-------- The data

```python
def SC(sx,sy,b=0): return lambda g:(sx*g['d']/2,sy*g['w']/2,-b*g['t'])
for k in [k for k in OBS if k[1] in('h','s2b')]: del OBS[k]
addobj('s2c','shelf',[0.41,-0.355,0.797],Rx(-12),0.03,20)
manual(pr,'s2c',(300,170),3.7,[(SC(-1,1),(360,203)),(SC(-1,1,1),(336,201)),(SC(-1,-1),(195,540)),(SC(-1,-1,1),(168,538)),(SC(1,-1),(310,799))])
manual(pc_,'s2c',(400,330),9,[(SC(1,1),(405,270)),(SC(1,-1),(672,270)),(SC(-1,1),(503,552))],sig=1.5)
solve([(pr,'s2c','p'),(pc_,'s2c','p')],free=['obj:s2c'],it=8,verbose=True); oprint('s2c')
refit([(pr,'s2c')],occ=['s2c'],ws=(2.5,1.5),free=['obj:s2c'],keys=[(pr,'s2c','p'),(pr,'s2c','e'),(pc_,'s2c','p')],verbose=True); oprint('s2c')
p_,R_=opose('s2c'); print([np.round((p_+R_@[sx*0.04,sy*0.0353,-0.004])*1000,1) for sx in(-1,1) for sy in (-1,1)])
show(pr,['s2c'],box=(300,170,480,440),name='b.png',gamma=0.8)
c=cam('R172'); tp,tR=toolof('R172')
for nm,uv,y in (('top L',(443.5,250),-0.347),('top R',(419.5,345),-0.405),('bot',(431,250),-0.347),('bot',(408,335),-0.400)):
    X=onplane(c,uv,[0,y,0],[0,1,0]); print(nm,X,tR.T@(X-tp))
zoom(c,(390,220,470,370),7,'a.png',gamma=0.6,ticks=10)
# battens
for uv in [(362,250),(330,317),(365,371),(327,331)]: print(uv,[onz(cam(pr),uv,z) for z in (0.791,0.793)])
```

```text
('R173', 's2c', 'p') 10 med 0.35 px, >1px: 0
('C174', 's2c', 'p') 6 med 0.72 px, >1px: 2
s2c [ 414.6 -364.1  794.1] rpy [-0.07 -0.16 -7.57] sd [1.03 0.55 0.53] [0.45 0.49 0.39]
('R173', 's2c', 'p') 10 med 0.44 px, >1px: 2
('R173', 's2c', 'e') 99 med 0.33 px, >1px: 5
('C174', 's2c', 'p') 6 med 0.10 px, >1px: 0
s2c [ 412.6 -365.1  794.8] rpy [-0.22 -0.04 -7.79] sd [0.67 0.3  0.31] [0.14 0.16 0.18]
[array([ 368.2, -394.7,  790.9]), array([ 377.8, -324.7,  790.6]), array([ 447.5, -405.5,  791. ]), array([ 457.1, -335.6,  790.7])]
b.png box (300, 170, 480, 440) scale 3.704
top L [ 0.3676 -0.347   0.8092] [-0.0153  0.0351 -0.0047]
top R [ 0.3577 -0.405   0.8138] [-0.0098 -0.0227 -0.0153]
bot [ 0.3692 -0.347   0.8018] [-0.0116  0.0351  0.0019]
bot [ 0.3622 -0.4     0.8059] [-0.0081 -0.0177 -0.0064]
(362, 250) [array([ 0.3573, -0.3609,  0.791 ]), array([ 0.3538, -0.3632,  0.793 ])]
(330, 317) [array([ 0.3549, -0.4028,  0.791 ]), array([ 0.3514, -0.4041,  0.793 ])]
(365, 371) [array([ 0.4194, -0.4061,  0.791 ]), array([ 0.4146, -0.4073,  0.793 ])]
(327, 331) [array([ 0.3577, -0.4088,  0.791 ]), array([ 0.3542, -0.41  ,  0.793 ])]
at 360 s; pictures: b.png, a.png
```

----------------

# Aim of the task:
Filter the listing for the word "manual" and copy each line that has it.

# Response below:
manual(pr,'s2c',(300,170),3.7,[(SC(-1,1),(360,203)),(SC(-1,1,1),(336,201)),(SC(-1,-1),(195,540)),(SC(-1,-1,1),(168,538)),(SC(1,-1),(310,799))])
manual(pc_,'s2c',(400,330),9,[(SC(1,1),(405,270)),(SC(1,-1),(672,270)),(SC(-1,1),(503,552))],sig=1.5)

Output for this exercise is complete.